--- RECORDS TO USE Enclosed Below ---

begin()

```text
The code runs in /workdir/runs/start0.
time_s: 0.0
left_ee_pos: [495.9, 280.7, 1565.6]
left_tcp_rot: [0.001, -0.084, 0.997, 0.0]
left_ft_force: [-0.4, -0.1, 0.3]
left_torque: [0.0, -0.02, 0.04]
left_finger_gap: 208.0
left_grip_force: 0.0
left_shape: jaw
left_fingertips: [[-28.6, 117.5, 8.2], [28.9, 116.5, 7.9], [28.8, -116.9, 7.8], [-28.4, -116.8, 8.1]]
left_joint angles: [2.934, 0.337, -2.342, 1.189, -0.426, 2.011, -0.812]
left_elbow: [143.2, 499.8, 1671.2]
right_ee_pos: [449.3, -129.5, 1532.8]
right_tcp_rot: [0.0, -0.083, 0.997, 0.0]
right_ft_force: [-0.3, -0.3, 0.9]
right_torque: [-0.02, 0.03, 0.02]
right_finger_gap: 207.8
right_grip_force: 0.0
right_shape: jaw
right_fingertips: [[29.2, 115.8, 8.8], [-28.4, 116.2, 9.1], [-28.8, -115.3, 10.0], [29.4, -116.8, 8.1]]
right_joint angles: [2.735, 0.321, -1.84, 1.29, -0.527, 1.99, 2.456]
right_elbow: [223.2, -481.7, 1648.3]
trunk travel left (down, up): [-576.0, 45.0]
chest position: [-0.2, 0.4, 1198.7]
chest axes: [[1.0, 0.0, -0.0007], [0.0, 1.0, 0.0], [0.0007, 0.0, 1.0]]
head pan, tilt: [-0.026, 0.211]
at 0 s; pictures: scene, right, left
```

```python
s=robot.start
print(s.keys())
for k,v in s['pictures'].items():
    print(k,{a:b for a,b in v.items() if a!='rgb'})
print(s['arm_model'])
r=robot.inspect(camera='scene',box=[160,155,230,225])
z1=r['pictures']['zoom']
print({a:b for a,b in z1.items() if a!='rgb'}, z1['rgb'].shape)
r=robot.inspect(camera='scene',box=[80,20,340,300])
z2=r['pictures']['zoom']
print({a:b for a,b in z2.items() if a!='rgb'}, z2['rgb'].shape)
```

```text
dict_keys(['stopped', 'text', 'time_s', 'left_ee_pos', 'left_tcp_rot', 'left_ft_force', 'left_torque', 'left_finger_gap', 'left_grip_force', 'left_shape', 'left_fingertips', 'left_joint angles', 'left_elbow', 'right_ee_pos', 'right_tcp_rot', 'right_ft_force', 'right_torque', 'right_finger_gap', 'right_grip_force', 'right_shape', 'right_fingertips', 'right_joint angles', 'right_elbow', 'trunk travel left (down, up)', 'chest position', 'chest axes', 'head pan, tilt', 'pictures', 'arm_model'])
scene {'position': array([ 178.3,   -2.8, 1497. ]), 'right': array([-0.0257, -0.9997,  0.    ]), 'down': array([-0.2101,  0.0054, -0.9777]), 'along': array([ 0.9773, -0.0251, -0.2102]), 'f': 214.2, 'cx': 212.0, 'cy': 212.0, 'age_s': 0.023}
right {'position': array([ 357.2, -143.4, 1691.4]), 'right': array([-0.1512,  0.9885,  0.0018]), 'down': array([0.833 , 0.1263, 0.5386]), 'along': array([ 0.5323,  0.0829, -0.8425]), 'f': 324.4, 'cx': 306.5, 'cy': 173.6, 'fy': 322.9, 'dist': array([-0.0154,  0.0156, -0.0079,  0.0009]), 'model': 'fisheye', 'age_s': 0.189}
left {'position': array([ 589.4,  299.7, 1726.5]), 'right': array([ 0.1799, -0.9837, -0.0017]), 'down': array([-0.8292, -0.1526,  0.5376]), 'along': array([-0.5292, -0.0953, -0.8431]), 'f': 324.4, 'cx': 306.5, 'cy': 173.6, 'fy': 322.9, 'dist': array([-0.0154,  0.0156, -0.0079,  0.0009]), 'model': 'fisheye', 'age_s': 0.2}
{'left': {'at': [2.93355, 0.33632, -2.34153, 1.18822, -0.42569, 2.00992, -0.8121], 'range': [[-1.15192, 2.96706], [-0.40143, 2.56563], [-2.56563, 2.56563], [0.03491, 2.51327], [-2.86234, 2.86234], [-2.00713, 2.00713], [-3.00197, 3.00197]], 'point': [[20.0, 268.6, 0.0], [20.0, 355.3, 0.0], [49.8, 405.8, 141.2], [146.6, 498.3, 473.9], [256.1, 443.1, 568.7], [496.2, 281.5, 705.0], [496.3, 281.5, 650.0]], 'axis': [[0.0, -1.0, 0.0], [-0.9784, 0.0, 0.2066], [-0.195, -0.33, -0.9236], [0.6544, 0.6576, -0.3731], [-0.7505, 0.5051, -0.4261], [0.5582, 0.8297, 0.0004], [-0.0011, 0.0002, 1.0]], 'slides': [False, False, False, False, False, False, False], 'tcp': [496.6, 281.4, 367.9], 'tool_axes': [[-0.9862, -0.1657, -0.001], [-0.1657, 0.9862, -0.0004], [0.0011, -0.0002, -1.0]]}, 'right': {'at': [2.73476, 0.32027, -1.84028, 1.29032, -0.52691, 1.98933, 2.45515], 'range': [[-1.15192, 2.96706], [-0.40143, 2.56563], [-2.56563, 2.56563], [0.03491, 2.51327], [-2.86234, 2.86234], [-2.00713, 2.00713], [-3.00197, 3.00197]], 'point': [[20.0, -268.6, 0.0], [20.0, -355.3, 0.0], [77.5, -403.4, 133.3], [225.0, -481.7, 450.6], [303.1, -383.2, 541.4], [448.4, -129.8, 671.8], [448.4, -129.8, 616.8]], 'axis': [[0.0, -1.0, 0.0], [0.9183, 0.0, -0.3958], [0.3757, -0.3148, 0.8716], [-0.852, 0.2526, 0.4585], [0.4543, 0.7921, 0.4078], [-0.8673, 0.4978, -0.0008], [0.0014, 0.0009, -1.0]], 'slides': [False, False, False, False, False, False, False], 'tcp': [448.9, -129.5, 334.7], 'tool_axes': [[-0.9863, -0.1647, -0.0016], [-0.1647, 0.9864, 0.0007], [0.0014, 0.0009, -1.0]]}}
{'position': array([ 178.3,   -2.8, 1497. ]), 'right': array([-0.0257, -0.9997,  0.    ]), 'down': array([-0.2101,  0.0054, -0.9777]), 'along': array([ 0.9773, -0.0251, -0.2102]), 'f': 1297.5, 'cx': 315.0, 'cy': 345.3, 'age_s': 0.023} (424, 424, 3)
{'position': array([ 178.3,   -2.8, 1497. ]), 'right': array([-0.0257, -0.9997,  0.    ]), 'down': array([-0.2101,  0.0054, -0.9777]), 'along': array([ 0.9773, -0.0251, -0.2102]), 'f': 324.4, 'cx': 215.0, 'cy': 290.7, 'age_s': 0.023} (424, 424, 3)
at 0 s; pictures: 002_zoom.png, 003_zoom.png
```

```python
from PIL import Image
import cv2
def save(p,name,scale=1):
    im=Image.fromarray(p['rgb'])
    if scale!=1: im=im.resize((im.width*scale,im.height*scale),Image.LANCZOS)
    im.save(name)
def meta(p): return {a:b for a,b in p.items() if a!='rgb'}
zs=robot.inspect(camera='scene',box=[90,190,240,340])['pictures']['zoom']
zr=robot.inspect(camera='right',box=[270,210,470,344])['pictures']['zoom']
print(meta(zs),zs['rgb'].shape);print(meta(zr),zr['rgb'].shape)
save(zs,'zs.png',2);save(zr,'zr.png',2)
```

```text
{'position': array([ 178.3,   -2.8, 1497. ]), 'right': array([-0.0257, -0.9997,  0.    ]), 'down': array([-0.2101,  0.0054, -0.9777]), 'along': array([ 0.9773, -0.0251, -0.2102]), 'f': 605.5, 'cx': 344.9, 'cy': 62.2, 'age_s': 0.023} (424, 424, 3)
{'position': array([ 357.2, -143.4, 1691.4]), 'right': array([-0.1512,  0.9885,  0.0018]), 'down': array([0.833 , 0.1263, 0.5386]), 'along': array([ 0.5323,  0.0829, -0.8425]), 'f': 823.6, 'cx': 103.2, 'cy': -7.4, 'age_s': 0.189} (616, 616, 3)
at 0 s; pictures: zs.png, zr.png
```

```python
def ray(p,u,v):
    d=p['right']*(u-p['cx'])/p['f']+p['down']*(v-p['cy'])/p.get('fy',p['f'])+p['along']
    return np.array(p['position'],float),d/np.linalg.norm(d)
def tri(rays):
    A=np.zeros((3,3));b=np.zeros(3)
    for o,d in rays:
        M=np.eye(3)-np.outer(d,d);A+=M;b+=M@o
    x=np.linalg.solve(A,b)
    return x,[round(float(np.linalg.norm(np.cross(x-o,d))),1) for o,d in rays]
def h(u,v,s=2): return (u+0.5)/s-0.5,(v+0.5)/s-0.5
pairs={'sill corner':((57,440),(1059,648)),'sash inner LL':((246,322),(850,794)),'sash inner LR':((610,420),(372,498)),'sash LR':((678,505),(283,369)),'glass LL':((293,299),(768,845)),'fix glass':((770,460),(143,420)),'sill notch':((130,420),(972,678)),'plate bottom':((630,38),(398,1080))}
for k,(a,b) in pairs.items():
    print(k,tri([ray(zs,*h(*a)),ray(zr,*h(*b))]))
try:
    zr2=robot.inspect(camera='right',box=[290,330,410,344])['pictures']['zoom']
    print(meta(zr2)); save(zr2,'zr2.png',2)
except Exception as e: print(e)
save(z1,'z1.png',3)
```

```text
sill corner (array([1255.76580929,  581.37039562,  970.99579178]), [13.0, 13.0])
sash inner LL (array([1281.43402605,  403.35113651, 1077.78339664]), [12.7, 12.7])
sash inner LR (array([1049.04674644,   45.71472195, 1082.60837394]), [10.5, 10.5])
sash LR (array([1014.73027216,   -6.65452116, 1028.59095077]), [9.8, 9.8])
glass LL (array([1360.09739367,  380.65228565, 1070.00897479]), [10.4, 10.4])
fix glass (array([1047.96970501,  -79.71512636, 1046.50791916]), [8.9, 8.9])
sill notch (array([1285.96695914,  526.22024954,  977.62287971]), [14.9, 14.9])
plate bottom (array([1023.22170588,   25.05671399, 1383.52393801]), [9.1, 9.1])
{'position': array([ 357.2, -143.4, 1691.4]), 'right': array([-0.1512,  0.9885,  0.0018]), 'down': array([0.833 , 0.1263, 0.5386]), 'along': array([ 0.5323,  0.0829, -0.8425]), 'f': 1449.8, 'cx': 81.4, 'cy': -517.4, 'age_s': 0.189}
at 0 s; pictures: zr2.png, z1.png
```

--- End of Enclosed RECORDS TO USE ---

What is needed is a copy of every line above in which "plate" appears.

pairs={'sill corner':((57,440),(1059,648)),'sash inner LL':((246,322),(850,794)),'sash inner LR':((610,420),(372,498)),'sash LR':((678,505),(283,369)),'glass LL':((293,299),(768,845)),'fix glass':((770,460),(143,420)),'sill notch':((130,420),(972,678)),'plate bottom':((630,38),(398,1080))}
plate bottom (array([1023.22170588,   25.05671399, 1383.52393801]), [9.1, 9.1])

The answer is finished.